- Location: Damascus Governorate, Rif Dimashq Governorate, Southern Syria
- Date: Throughout the Assad regime of both Hafez and Bashar
- Attack type: War crimes, including torture and execution
- Victims: >120,000 overall (estimated) >100,000 in al-Qutayfah "Several tens of thousands" in Najha
- Perpetrators: Assad regime

= Mass graves in Syria =

Mass graves found after the fall of the Assad regime

A number of mass graves were uncovered after the fall of the Assad regime in December 2024. The primary site was located in al-Qutayfah, approximately 37 km (23 mi) north of Damascus, with additional mass graves discovered throughout the southern Damascus countryside and in southern Syria. The primary al-Qutayfah site was predicted by investigators to contain the human remains of at least 100,000 people who had been systematically and extrajudicially killed.

== Discovery ==

Following the fall of the Assad regime in mid-December 2024, graves attributed to the rule of the Assad family, including both Bashar al-Assad and his father Hafez al-Assad, were uncovered by NGOs such as Human Rights Watch along with several academic researchers associated with the NIOD Institute for War, Holocaust and Genocide Studies and the University of Amsterdam. Their regime conducted widespread extrajudicial killings according to Syrian rebel groups, Syrian civilians, and academic experts, particularly within Syria's prison system, resulting in hundreds of thousands of casualties over several decades. The International Commission on Missing Persons, headquartered in The Hague, The Netherlands, reported the presence of at least 66 mass grave sites across Syria.

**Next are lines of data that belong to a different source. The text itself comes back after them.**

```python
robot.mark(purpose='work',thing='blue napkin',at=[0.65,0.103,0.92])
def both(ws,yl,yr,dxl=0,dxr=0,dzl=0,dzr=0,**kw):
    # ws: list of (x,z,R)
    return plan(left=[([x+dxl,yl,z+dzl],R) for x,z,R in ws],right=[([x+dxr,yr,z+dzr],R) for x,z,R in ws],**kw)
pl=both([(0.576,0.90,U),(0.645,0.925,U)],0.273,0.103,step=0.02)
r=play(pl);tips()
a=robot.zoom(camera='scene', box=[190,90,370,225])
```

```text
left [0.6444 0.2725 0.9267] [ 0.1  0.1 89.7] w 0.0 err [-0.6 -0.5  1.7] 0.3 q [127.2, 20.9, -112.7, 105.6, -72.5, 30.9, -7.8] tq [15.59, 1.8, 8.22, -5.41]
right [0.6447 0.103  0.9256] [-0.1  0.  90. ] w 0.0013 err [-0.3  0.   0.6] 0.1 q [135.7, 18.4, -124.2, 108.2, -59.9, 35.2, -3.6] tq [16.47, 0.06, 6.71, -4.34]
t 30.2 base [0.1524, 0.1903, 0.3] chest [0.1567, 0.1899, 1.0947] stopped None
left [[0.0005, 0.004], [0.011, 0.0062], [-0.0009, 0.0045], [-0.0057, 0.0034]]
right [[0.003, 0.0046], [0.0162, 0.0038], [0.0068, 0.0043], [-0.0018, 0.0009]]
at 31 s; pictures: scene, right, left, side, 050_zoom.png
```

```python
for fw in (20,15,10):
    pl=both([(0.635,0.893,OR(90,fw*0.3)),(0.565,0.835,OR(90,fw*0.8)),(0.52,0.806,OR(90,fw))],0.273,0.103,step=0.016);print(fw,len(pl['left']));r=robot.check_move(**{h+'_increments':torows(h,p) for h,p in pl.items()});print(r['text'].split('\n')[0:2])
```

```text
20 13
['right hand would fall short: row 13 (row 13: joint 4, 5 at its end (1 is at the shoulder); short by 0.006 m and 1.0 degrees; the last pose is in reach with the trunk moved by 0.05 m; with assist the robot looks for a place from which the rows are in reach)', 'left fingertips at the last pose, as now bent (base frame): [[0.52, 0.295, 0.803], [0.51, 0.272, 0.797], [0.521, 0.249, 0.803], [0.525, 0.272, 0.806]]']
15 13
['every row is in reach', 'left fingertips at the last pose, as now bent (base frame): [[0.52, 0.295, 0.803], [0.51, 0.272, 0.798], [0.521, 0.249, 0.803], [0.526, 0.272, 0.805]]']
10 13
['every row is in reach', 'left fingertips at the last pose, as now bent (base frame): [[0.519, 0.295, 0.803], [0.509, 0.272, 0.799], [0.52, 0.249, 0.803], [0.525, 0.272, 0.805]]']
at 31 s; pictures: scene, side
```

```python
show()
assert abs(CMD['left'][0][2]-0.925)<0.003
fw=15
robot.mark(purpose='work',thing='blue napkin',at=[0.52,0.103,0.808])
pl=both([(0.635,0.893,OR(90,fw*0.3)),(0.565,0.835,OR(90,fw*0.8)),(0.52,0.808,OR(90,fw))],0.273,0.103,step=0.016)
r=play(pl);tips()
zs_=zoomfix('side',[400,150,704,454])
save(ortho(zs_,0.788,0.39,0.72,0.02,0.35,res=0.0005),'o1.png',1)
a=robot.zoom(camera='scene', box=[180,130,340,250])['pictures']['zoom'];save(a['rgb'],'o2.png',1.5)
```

The total number of disappeared persons since 2011 exceeds 100,000, according to the Syrian Emergency Task Force. Organizations including the Syrian Observatory for Human Rights documented approximately 80,000 confirmed deaths among the missing, with an additional 60,000 individuals believed to have died from torture.

=== Damascus ===
==== al-Qutayfah ====
A mass grave uncovered in al-Qutayfah in the countryside 25km north of Damascus emerged as the most substantial discovery by quantity, characterized by investigators as a centralized burial location for the Assad regime. Investigators estimated that the mass grave contained the human remains of at least 100,000 people.

Academic researchers, including University of Amsterdam genocide studies professor Uğur Ümit Üngör, described the site as "a reflection of the killing machine of the Assad regime". Syrian Air Force Intelligence was identified as the primary organization responsible for transporting deceased individuals from medical facilities or prisons to the burial sites.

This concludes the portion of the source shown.